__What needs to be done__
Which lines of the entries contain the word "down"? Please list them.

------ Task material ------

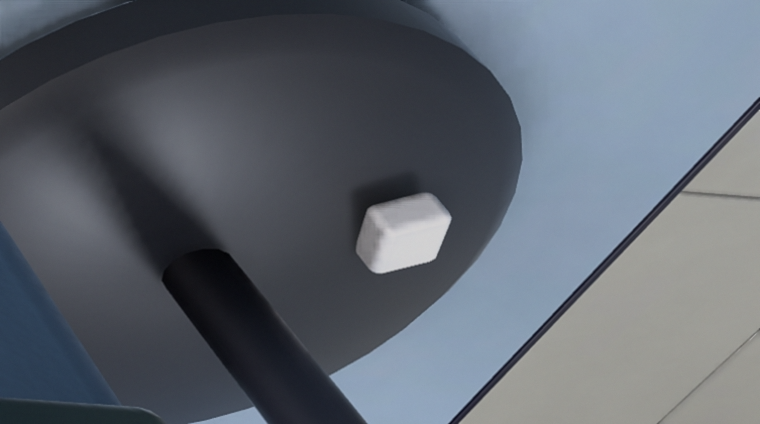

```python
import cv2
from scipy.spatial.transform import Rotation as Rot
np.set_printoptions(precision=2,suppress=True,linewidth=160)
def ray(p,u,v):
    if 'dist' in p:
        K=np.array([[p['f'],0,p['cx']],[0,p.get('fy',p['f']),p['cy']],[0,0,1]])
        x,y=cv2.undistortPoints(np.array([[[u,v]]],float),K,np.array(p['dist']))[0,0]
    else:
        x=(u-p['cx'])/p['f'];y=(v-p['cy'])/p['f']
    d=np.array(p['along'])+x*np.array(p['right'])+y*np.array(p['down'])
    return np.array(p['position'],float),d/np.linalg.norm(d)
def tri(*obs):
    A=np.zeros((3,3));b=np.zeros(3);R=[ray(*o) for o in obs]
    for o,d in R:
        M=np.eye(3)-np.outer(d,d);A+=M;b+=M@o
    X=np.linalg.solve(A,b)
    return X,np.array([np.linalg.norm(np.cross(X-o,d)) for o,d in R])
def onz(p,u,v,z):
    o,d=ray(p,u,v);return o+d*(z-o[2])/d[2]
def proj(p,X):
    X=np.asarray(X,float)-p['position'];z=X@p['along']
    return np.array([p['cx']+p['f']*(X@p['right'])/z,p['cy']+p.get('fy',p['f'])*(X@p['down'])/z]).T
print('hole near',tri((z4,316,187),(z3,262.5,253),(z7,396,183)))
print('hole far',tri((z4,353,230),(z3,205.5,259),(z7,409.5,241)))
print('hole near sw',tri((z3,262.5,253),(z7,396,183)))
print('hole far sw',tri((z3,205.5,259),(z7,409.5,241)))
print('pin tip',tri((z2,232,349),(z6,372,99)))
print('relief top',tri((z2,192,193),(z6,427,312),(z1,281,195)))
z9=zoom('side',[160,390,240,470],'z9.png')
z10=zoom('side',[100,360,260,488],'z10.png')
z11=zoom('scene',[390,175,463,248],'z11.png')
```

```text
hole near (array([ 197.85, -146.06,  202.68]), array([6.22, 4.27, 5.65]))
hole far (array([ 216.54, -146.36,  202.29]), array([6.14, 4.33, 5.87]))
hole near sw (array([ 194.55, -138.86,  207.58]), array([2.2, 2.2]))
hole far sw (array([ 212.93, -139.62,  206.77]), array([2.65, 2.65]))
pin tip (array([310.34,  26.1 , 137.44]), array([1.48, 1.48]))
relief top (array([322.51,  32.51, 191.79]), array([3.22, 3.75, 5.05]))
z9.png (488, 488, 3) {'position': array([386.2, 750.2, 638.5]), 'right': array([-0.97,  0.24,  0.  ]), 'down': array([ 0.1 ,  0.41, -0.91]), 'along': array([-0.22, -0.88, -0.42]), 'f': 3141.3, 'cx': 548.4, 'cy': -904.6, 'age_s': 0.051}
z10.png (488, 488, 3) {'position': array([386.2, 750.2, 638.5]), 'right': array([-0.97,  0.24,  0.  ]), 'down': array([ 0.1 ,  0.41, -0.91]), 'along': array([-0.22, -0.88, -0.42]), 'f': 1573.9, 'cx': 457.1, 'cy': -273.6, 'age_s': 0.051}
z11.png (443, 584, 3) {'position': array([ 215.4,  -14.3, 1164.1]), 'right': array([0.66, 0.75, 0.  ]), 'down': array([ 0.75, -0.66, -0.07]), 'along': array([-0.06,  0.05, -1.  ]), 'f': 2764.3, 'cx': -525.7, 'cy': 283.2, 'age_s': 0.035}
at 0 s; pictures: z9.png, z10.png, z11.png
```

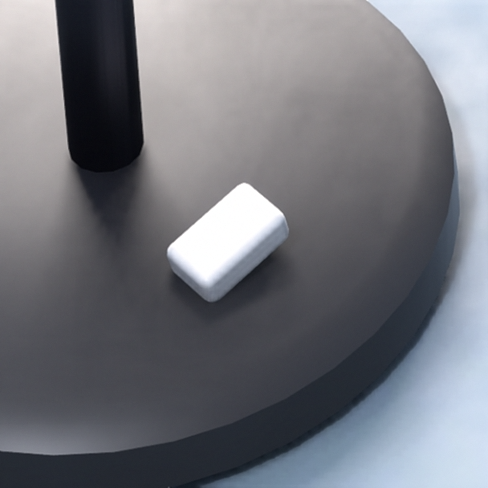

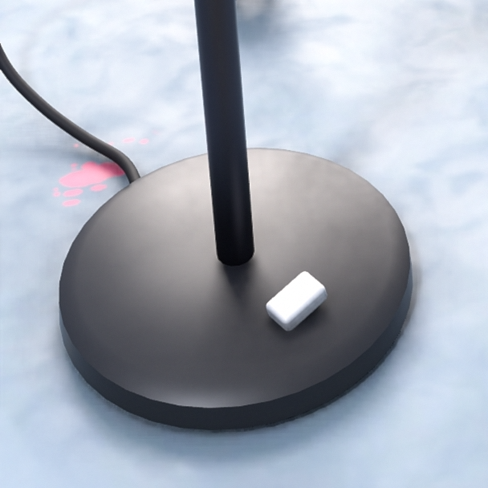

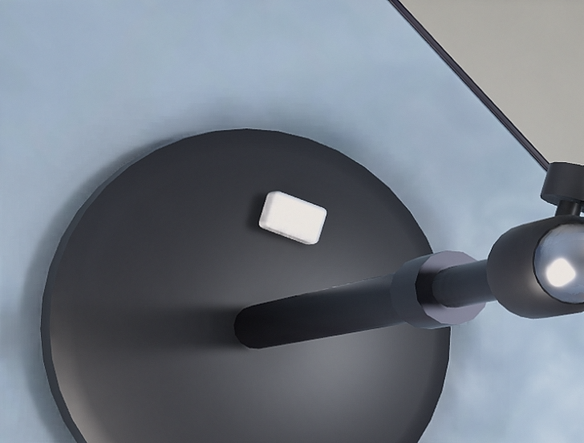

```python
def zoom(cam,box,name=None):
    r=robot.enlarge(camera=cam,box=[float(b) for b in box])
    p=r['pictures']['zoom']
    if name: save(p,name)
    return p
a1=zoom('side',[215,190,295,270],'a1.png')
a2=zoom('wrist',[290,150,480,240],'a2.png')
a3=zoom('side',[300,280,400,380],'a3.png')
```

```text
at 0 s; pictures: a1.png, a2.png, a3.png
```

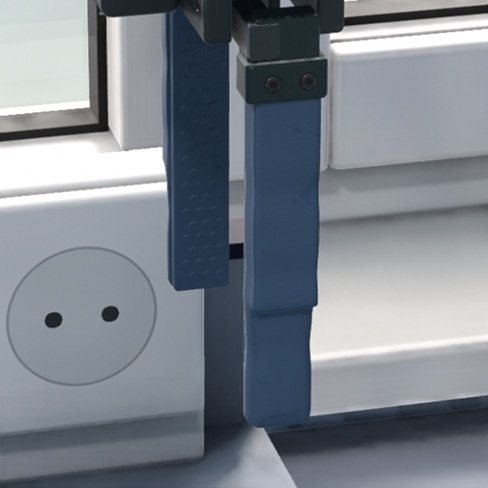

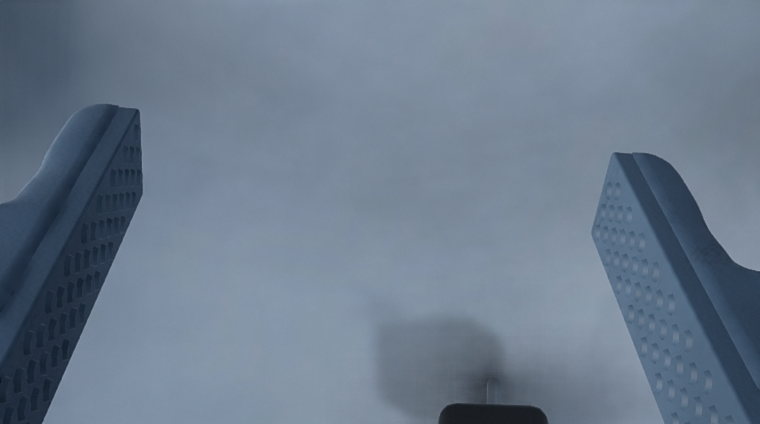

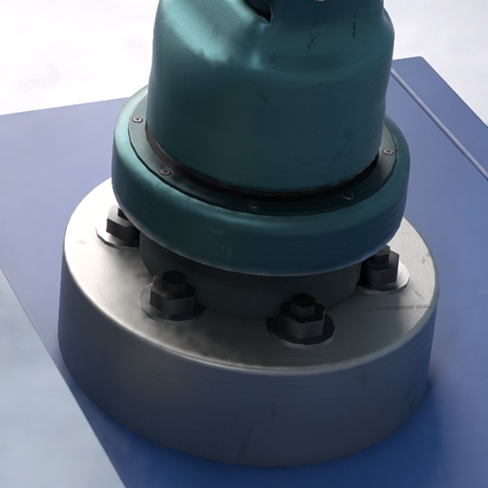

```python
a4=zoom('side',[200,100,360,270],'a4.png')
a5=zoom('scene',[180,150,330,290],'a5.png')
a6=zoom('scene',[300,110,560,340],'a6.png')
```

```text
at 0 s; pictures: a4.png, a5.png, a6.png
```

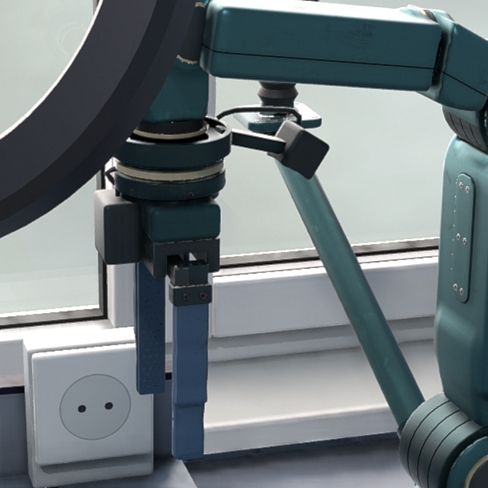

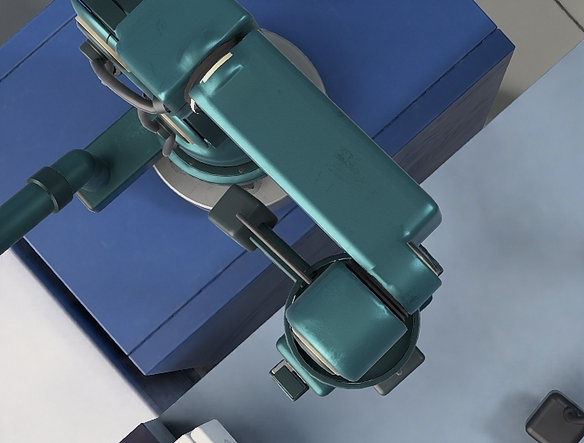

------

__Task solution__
    d=np.array(p['along'])+x*np.array(p['right'])+y*np.array(p['down'])
    return np.array([p['cx']+p['f']*(X@p['right'])/z,p['cy']+p.get('fy',p['f'])*(X@p['down'])/z]).T
z9.png (488, 488, 3) {'position': array([386.2, 750.2, 638.5]), 'right': array([-0.97,  0.24,  0.  ]), 'down': array([ 0.1 ,  0.41, -0.91]), 'along': array([-0.22, -0.88, -0.42]), 'f': 3141.3, 'cx': 548.4, 'cy': -904.6, 'age_s': 0.051}
z10.png (488, 488, 3) {'position': array([386.2, 750.2, 638.5]), 'right': array([-0.97,  0.24,  0.  ]), 'down': array([ 0.1 ,  0.41, -0.91]), 'along': array([-0.22, -0.88, -0.42]), 'f': 1573.9, 'cx': 457.1, 'cy': -273.6, 'age_s': 0.051}
z11.png (443, 584, 3) {'position': array([ 215.4,  -14.3, 1164.1]), 'right': array([0.66, 0.75, 0.  ]), 'down': array([ 0.75, -0.66, -0.07]), 'along': array([-0.06,  0.05, -1.  ]), 'f': 2764.3, 'cx': -525.7, 'cy': 283.2, 'age_s': 0.035}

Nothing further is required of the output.